= Maria Rita Valdez =

Afro-Latina rancher and farmer

María Rita Valdez (c. 1791–1854) also known as Maria Rita Valdez Villa, was an Californio rancher and farmer. Her 4,500-acre ranch, El Rancho Rodeo de las Aguas, later became the Los Angeles County city of Beverly Hills.

== Biography ==
Valdez was born in New Spain in about 1791 to Sebastiana and Eugenio Valdez. Her mother was the daughter of Luis and Maria Quintero, two of the original settlers of Pueblo de Los Angeles (present-day Los Angeles, California). Her great-grandfather was an enslaved African.

Maria married Spanish soldier, Vicente Fernando Villa, in 1808. The couple had three children.
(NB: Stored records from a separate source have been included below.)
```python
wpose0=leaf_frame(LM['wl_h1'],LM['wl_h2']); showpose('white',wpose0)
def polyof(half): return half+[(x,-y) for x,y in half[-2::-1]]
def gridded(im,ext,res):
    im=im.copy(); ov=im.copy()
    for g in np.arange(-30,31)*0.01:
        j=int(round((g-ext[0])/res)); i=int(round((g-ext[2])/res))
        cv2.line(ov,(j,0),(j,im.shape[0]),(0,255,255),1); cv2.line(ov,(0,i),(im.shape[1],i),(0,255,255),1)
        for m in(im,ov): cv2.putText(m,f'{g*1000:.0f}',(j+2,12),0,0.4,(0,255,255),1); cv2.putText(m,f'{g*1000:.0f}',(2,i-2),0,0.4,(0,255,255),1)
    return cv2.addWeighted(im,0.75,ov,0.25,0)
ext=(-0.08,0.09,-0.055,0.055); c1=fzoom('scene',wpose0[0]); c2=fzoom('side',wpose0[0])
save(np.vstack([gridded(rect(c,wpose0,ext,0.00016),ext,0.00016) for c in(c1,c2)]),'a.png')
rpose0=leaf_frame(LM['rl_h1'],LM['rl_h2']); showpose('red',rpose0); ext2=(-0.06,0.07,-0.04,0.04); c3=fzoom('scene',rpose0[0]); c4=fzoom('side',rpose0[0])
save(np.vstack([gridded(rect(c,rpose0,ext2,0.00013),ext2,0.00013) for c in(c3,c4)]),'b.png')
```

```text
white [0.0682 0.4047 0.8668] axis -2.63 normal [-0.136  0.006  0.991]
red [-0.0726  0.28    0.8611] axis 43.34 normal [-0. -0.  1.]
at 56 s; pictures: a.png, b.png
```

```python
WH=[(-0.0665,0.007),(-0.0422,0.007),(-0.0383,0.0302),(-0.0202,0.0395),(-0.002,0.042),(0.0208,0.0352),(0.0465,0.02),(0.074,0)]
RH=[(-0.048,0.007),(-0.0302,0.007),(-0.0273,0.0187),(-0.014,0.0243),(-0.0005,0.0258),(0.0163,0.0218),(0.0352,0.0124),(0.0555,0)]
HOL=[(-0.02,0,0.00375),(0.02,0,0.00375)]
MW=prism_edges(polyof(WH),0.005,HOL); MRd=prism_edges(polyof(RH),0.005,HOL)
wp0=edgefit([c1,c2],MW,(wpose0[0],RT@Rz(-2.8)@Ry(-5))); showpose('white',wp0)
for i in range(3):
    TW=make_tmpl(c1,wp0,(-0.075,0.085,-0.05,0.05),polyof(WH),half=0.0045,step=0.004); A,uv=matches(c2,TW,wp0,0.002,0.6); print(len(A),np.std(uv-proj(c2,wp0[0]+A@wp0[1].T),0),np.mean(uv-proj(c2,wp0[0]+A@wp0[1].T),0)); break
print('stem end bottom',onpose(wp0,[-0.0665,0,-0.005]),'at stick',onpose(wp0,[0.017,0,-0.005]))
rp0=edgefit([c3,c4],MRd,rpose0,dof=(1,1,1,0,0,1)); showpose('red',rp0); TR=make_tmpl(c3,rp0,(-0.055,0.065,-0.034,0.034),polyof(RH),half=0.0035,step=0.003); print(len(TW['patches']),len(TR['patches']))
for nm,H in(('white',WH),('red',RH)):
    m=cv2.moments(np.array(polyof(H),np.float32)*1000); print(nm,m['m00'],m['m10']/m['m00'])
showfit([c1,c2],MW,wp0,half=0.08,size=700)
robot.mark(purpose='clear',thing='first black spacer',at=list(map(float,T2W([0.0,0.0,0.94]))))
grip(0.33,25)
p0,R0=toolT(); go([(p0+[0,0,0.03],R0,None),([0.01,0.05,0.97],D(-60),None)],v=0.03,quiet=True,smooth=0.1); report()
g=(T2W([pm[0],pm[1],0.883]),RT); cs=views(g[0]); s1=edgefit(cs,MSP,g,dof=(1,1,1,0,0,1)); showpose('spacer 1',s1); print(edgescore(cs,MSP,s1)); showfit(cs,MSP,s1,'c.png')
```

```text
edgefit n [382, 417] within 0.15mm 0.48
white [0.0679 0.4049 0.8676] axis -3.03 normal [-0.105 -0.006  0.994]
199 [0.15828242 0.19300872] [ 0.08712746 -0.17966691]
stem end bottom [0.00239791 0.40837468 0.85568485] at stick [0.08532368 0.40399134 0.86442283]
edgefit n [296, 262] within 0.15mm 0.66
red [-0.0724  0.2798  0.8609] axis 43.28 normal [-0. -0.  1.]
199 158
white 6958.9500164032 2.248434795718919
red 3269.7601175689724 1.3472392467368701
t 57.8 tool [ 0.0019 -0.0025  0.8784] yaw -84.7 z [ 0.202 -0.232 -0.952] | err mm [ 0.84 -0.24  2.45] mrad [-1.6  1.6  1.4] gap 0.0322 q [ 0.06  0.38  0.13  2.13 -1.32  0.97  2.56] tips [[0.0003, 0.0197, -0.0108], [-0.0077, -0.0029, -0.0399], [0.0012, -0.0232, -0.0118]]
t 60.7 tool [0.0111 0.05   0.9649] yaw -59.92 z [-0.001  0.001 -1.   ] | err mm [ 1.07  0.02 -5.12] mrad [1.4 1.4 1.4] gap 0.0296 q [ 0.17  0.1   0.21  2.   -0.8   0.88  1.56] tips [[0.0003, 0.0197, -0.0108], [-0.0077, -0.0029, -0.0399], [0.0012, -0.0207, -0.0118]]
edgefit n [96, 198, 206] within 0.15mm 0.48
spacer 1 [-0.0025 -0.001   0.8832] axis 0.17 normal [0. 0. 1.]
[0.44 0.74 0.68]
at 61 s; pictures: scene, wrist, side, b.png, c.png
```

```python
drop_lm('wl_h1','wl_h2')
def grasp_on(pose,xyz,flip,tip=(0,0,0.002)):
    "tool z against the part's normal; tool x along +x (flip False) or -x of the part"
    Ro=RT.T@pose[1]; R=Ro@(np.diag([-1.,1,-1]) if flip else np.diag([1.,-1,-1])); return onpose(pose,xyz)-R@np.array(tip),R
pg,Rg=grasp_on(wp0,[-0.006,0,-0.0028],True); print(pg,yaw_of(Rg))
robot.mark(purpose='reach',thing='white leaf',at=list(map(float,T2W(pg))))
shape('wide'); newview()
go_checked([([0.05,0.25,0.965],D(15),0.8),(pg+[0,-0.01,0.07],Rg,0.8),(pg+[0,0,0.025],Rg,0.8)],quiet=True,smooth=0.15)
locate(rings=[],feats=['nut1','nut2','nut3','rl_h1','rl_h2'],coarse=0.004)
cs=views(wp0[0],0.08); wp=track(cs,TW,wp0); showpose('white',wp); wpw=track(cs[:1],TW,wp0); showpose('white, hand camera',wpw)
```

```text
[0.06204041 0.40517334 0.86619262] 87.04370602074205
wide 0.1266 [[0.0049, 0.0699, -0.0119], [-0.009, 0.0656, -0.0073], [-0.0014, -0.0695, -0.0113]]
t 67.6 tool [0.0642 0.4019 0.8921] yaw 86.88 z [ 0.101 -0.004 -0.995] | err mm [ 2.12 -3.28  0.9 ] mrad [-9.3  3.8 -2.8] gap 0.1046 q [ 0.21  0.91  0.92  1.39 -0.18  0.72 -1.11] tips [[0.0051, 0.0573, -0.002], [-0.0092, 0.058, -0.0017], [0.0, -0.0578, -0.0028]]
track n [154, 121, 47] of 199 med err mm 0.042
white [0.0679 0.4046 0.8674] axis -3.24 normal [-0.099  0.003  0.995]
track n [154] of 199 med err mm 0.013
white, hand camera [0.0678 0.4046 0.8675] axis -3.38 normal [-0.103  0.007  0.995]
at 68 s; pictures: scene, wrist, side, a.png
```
In the 1830s, after her husband's death, Valdez was granted the roughly 4,500-acre El Rancho Rodeo de las Aguas where she ran a cattle ranch, farm and garden. Her adobe was located at what is now Alpine Drive and Sunset Boulevard. Valdez had paid employees, most of whom were native to the area.

In 1854, Valdez sold the ranch to investors Henry Hancock and Benjamin D. Wilson for $4,000.

The Beverly Hills Hotel now stands near the site of her home. A nearby plaque commemorates Valdez and her ranch.